In the quest for sustainable and efficient solutions to manage oily kitchen wastewater, a team of researchers led by Mamadou Souare at the National Engineering Laboratory for Biomass Power Generation Equipment, School of New Energy, North China Electric Power University, has developed an innovative membrane that could revolutionize the energy and wastewater treatment sectors. Published in the journal *Membranes*, the study introduces a carbonized dual-layer balsa wood membrane designed to separate oil from water with remarkable efficiency, offering a promising alternative to conventional methods that often rely on toxic chemicals or synthetic processes.

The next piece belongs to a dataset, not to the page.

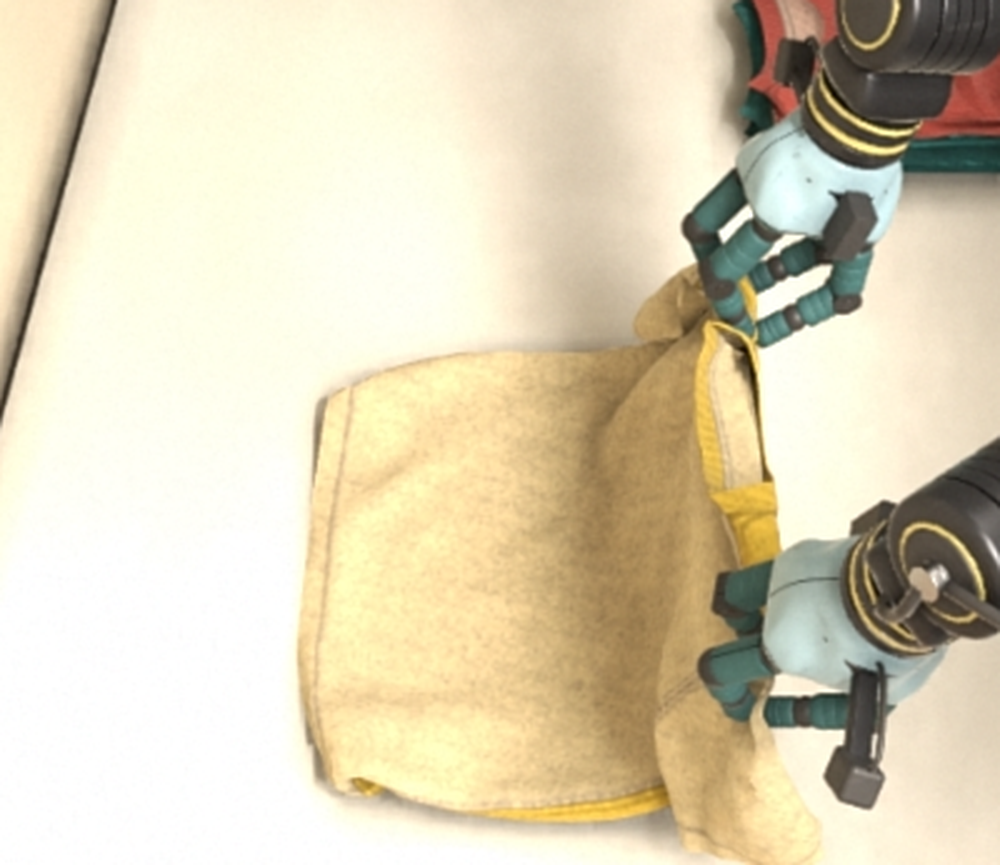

The membrane’s unique structure combines a hydrophilic longitudinal layer for water transport with a polydimethylsiloxane (PDMS)-impregnated carbonized transverse layer to enhance hydrophobicity. This dual-layer design not only boosts separation efficiency but also significantly reduces fouling, a common issue that diminishes performance and increases resource loss in traditional systems. “The key to our success lies in the selective wettability of the membrane,” explains Souare. “The carbonized side repels water, while the hydrophilic side attracts it, creating a highly efficient separation process.”
The results are impressive: the membrane achieves a high permeation flux of 1176.86 Lm⁻² h⁻¹ and a separation efficiency of 98.60%, maintaining low fouling resistance (<3%) over 20 cycles. Mechanical tests further reveal robust properties, with a tensile strength of 10.92 MPa and a fracture elongation of 10.42%. Wettability measurements show a 144° contact angle and a 7° sliding angle with water on the carbonized side, and a 163.7° contact angle with oil underwater and a 5° sliding angle on the hydrophilic side, demonstrating excellent selective wettability. The implications for the energy sector are substantial. As the demand for sustainable and efficient wastewater treatment grows, this innovative membrane could play a crucial role in reducing environmental impact and improving resource recovery. "This technology has the potential to be scaled up for large-scale wastewater treatment, offering a sustainable and effective solution," says Souare. The study highlights the potential of carbonized wood-based membranes as a viable alternative to conventional methods, paving the way for future developments in the field. As the world continues to seek sustainable solutions, this research offers a glimpse into the future of wastewater treatment, where innovative materials and processes can make a significant difference. With further development and commercialization, the carbonized dual-layer balsa wood membrane could become a cornerstone in the quest for cleaner and more efficient energy and wastewater management.